Antoinette Sayeh. Fondo Monetario Internazionale
Già, perché la degradazione politica dell’Africa prosegue, in un’indifferenza generale che possiamo considerare ormai come una vera e propria complicità. In Guinea Equatoriale, altro ricco produttore di petrolio, il potere è nelle mani di un impresentabile Teodoro Obiang da 41 anni: tre in più di Paul Biya (Camerun), sette in più di Yoweri Museveni (Uganda), undici in più di Idriss Déby (Ciad), quattordici in più di Isaias Afwerki (Eritrea). Sono da vent’anni e più al potere personaggi come Denis Sassou-Nguesso (Congo), Ismail Omar Guellen (Gibuti), Paul Kagame (Ruanda). Ma non è finita: in Paesi come il Gabon e il Togo, si sono formate delle vere e proprie dinastie, con il potere che si trasmette da padre a figlio: Bongo, Gnassibé, regnano da oltre mezzo secolo….
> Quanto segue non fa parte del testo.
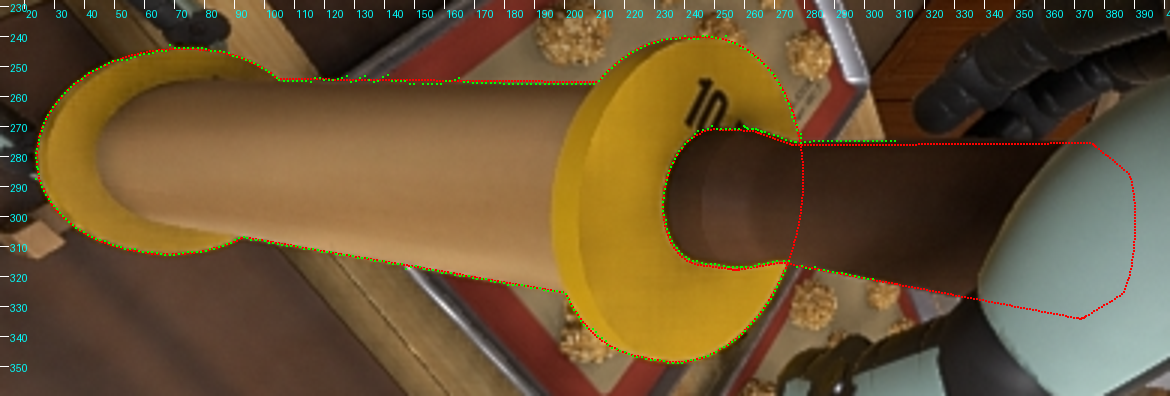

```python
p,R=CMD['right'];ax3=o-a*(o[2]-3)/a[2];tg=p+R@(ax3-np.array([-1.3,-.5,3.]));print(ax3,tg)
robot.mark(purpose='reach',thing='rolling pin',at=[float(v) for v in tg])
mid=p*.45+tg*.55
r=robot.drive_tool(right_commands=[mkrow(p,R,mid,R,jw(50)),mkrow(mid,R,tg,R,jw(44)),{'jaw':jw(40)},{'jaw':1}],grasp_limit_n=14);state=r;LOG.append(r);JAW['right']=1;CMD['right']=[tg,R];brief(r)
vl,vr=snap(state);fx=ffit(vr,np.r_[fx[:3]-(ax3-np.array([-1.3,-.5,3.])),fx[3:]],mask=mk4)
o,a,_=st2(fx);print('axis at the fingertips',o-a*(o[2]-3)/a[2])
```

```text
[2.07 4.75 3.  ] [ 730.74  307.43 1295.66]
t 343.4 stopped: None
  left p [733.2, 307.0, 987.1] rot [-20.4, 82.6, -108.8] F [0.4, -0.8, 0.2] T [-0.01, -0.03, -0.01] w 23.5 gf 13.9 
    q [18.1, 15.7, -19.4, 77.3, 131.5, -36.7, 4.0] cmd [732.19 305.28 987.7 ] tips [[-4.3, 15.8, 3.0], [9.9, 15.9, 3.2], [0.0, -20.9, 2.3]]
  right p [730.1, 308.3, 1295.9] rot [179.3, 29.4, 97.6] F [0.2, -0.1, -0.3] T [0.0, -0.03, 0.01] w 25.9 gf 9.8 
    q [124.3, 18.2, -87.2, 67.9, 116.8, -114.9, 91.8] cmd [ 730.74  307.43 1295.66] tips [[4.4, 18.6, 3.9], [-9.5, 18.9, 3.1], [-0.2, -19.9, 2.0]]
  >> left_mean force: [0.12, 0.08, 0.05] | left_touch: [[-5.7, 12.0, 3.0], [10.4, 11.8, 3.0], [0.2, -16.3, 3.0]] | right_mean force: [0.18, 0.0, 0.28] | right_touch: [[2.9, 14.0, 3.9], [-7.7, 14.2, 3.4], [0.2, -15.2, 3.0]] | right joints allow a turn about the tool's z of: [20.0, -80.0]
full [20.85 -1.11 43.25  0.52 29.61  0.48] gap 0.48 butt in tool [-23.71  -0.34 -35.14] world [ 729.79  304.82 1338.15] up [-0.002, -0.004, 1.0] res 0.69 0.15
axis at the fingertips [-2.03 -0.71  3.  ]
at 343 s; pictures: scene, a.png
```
Il Covid-19, a quanto pare, stenta a diffondersi in Africa e non fa i morti che ci vorrebbero per parlarne, si potrebbe dire cinicamente. Ma morde ferocemente le speranze d’avvenire: quest’anno la scuola africana è ferma, i bambini restano a casa o per strada, niente DAD per loro. Per la più gran parte di loro. Con accentuazione delle diseguaglianze presenti e delle povertà future.
Nel frattempo, ecco l’ultimo dispaccio, la fame nel mondo ricomincia a crescere. Nel 2019 si contano 60 milioni di persone denutrite in più di cinque anni prima. Quasi 150 milioni di bambini soffrono di arresto della crescita. Oltre 5 milioni sono morti prima di aver compiuto 5 anni: per malnutrizione, in tutto o in parte. L’Indice globale della fame, secondo l’ultimo Rapporto Welthungerhilfe e Concern Worldwide pone ben 11 Paesi a livelli “allarmanti”: 8 di questi sono africani, da Madagascar alla Somalia, dal Congo al Sud Sudan, dal Ciad alla Repubblica Centrafricana, per chiudere con le Comore e il Burundi.
Anche per il fantasma dell’Africa il Natale sarà un problema?